И он изложил ей свою биографию. Перед Верой снова в хронологическом порядке продефилировали набережные Патапско, дядин дом в предместье Балтимора, ферма другого дяди в пятистах километрах к югу, между Флоренсом и Хемлетом, профиль некоей Ширли, регулярные свидания с ней между тринадцатью и шестнадцатью годами, белое кожаное заднее сиденье одной из пяти машин отца Ширли, который, кстати, был компаньоном третьего дяди в правлении завода синтетического клея. Похоже, у Байрона Кейна были в родне одни дядюшки.

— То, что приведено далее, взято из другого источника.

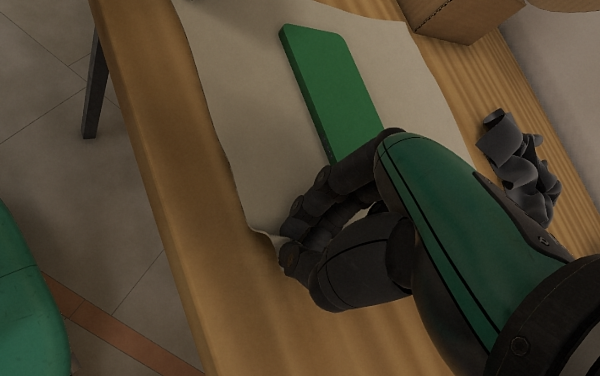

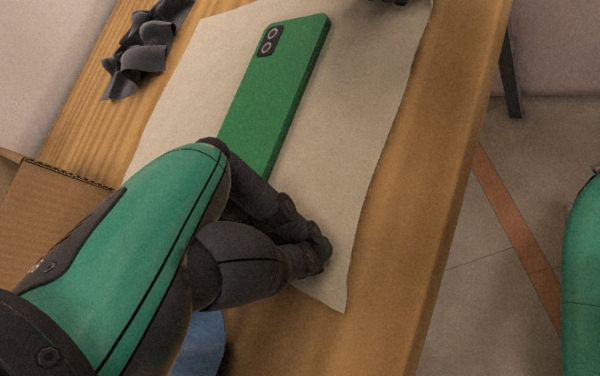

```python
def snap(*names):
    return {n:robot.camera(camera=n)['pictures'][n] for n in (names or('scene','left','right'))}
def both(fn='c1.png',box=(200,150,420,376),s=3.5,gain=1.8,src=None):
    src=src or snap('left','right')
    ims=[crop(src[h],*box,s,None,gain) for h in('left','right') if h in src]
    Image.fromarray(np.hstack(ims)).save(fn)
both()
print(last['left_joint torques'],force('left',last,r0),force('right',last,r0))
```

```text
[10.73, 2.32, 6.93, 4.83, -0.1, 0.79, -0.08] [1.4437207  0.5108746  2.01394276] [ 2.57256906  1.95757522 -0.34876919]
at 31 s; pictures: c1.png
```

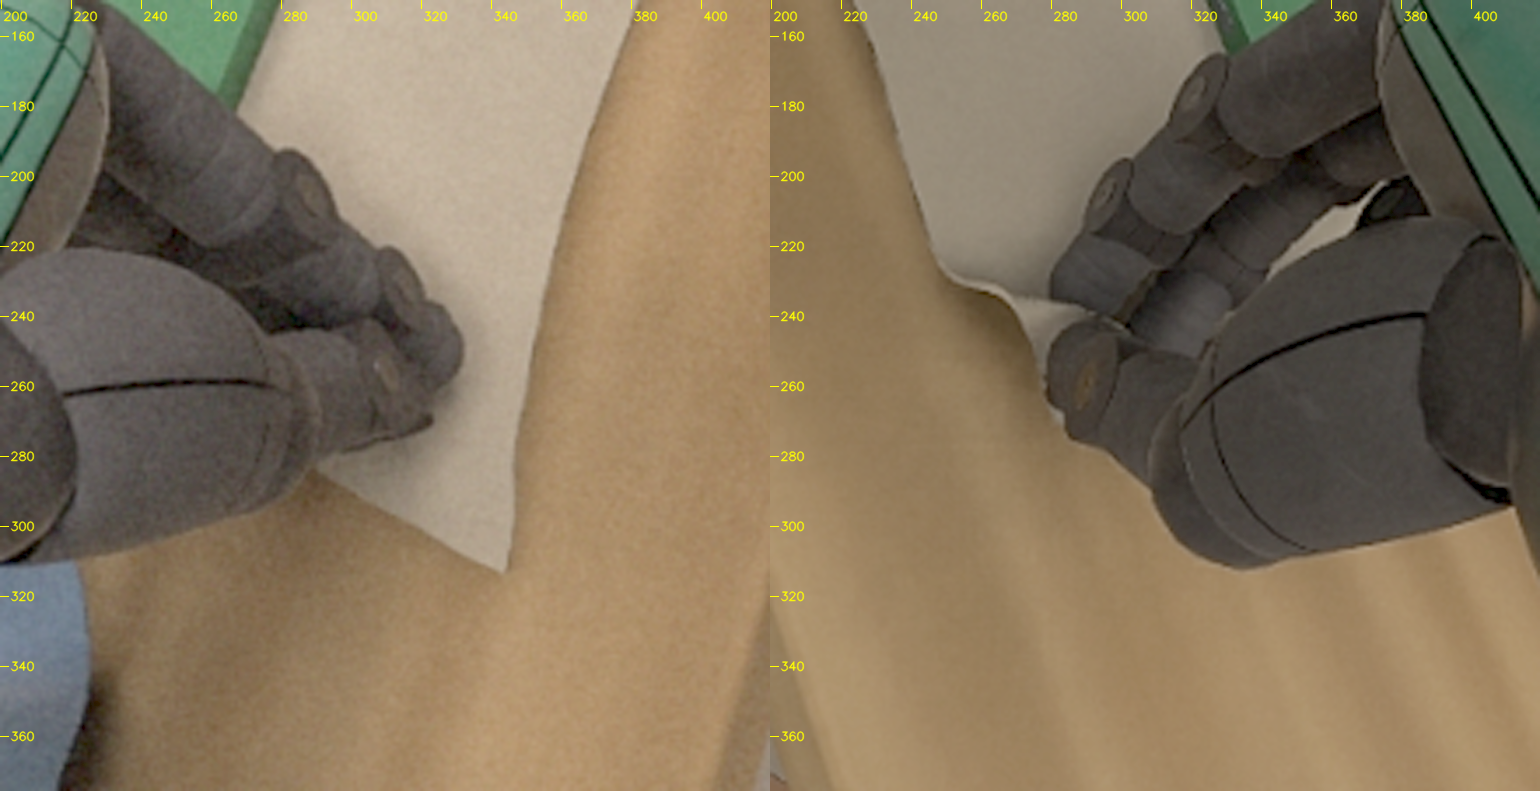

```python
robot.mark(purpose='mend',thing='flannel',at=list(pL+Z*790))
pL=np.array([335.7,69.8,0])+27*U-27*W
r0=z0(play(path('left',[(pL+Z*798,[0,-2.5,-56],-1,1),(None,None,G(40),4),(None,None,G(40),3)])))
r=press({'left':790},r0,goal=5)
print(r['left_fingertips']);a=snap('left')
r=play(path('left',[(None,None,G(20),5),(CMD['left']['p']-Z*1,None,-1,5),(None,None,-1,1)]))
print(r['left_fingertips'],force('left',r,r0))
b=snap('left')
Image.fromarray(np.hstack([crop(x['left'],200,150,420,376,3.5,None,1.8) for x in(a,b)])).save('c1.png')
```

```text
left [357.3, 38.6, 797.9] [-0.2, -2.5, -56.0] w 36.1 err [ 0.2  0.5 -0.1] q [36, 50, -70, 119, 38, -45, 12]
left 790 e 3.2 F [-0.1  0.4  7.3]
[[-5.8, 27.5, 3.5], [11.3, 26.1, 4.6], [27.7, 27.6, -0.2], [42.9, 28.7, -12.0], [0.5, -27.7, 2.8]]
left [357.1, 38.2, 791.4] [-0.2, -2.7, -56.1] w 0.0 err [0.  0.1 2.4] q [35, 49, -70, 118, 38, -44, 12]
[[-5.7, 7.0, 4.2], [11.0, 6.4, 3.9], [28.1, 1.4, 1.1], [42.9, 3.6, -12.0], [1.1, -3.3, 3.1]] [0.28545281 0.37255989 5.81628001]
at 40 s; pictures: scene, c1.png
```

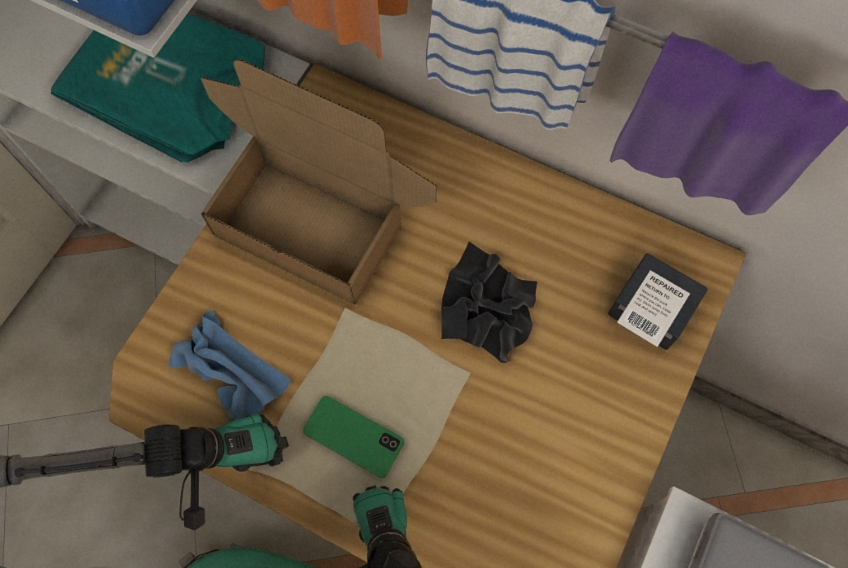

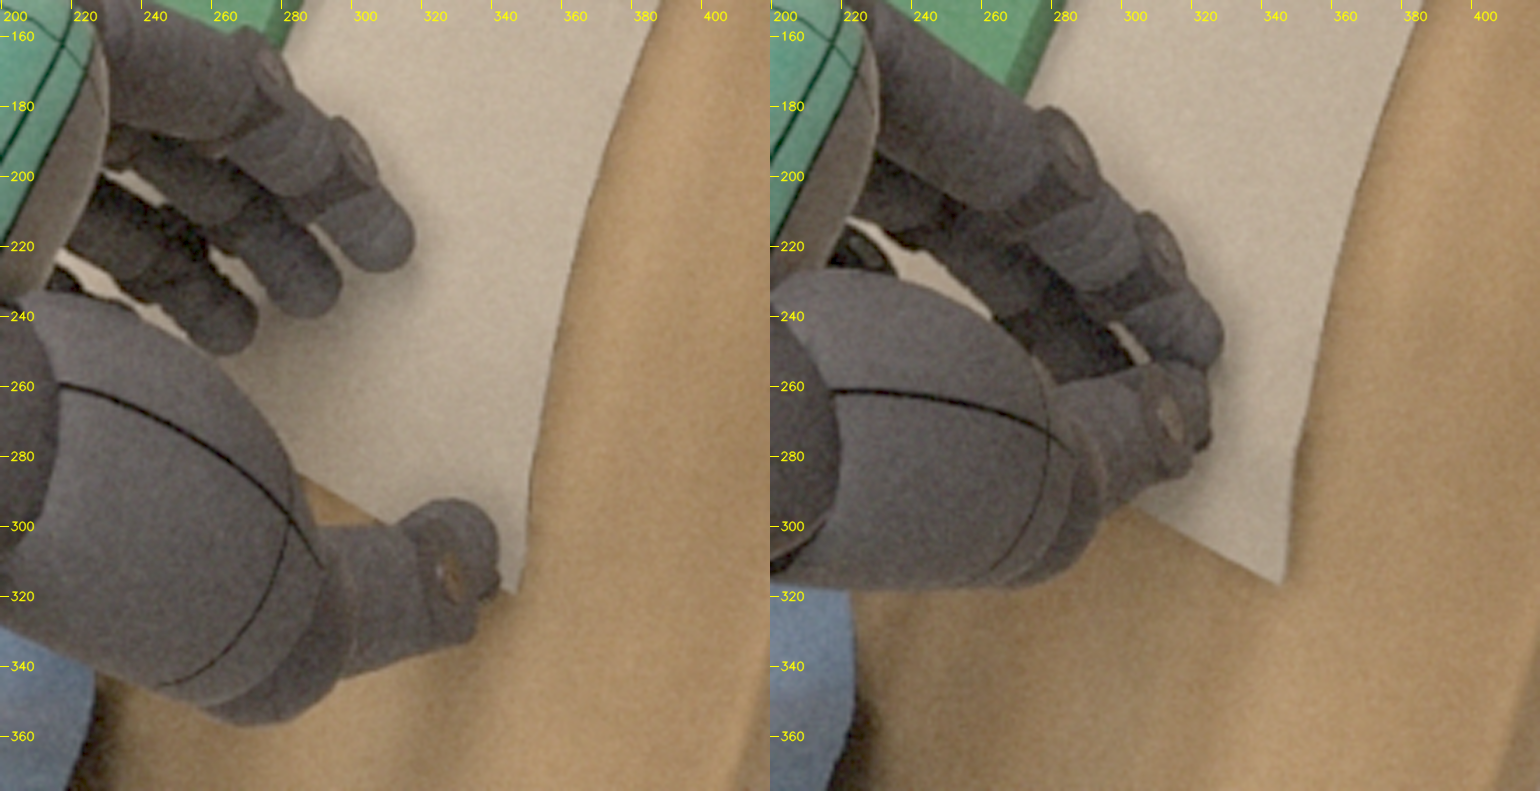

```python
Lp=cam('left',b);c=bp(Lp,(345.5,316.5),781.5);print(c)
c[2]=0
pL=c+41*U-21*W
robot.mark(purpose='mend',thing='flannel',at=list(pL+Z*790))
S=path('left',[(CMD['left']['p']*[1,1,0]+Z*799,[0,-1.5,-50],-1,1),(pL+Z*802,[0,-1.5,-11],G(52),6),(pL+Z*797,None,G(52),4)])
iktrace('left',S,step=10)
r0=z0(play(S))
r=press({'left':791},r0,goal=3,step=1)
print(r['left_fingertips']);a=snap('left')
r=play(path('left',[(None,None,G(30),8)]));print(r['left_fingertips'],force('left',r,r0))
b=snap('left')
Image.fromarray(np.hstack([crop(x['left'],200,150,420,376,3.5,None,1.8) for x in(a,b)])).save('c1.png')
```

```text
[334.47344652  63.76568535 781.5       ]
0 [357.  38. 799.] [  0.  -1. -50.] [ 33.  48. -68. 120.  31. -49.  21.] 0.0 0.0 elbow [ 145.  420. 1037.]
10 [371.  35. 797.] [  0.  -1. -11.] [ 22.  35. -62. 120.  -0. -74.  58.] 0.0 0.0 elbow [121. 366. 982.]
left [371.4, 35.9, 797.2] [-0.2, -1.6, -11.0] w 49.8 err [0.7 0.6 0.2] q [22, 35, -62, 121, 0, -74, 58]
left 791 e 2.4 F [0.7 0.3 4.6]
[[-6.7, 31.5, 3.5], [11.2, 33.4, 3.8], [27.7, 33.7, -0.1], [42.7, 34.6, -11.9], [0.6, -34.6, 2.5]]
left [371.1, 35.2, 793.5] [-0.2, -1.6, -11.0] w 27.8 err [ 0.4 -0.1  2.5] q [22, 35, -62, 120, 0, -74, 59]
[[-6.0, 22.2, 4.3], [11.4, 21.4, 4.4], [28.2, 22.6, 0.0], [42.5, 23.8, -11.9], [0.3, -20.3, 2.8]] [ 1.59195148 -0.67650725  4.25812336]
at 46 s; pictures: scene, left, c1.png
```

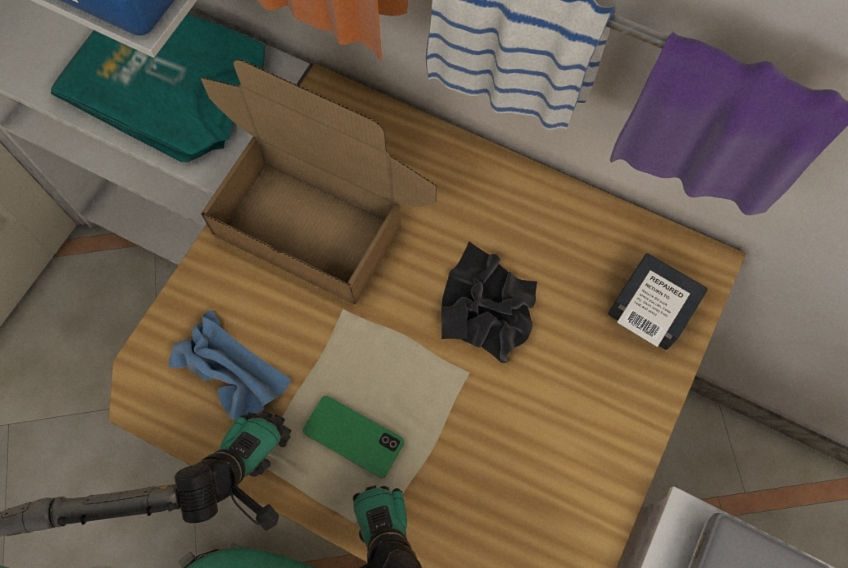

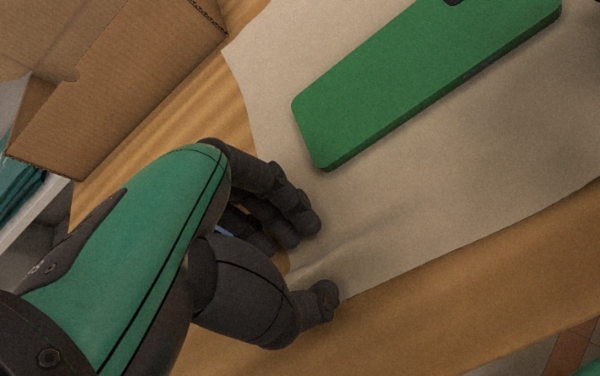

Затем последовало описание коридора в университете, где некий Ремингтон Ремингтон познакомил его с Кэтлин, что очень скоро привело к свадьбе, но об этом он уже рассказывал, а потом к бурным скандалам с криками и бессонными ночами, с попреками и битьем посуды, от которых у него сохранилось лишь одно воспоминание, правда, довольно яркое: Кэтлин судорожно запихивает чемоданы в багажник такси. Далее пошли мрачные воспоминания о бритвах, алкоголе и электричестве и еще один эпизод, тоже мрачный, но более смутный и запутанный, чем предыдущие, а главное, еще более тревожный, в результате которого изобретателя на семь месяцев упекли в палату клиники, расположенной в сельской, но, как ни странно, нефтеносной местности, сплошь утыканной вышками и огородными пугалами, где-то между Ойл-Сити и Алтуной. Семь долгих месяцев, полных смертельной скуки, нефтяной вони и запаха транквилизаторов; двести дней, утопивших его мысли в химии и осчастлививших его визитами Кэтлин (раз в две недели), которая на самом деле так и не решилась бросить его по-настоящему, — визитами, проходившими на лавочке в парке клиники, насквозь провонявшем нефтью, куда он приходил в пижаме, и так все семь месяцев.